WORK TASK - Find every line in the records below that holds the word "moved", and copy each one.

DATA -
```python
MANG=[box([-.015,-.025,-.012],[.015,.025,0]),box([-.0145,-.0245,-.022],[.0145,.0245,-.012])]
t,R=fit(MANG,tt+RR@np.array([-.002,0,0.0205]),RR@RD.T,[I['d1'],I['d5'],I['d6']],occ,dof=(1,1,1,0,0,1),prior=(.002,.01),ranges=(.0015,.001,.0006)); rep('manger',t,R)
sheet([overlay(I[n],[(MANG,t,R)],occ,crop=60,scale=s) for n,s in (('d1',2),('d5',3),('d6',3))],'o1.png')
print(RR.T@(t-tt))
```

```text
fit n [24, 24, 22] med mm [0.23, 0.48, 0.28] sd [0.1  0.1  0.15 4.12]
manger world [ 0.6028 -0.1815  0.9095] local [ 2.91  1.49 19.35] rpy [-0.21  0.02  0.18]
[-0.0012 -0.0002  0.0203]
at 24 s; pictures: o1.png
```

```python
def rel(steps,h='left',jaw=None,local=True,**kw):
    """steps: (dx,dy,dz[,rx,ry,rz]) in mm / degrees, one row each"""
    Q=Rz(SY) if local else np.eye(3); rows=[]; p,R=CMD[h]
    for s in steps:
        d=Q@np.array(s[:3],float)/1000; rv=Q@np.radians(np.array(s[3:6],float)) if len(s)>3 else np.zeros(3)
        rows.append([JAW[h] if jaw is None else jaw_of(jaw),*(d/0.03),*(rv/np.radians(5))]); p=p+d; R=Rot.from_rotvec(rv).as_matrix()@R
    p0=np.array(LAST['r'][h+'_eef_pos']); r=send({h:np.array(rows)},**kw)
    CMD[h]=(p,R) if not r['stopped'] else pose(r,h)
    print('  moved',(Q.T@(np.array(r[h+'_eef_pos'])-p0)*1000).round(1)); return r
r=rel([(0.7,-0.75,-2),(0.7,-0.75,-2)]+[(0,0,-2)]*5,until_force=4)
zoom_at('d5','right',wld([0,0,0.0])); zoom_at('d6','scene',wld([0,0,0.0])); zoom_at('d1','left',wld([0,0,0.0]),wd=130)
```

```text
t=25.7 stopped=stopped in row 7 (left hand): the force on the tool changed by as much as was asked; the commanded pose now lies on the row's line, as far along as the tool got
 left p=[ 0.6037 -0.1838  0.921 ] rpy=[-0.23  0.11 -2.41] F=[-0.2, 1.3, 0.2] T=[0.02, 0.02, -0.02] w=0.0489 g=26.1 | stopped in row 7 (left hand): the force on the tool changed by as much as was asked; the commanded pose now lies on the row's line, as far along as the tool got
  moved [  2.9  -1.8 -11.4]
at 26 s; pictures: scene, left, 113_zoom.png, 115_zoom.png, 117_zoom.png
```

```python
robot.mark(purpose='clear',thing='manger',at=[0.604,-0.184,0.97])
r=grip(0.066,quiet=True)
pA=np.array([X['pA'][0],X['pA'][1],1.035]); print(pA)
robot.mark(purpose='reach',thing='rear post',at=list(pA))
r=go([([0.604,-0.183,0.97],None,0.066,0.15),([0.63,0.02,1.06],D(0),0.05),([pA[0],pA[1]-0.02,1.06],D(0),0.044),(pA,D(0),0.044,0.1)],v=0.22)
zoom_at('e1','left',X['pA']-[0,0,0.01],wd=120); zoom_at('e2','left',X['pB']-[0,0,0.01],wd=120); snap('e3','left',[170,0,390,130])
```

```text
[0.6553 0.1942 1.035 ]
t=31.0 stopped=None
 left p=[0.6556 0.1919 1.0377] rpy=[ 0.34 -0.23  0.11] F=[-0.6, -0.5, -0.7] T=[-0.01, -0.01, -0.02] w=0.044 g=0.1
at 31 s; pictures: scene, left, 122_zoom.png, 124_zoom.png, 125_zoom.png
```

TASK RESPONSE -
    print('  moved',(Q.T@(np.array(r[h+'_eef_pos'])-p0)*1000).round(1)); return r
  moved [  2.9  -1.8 -11.4]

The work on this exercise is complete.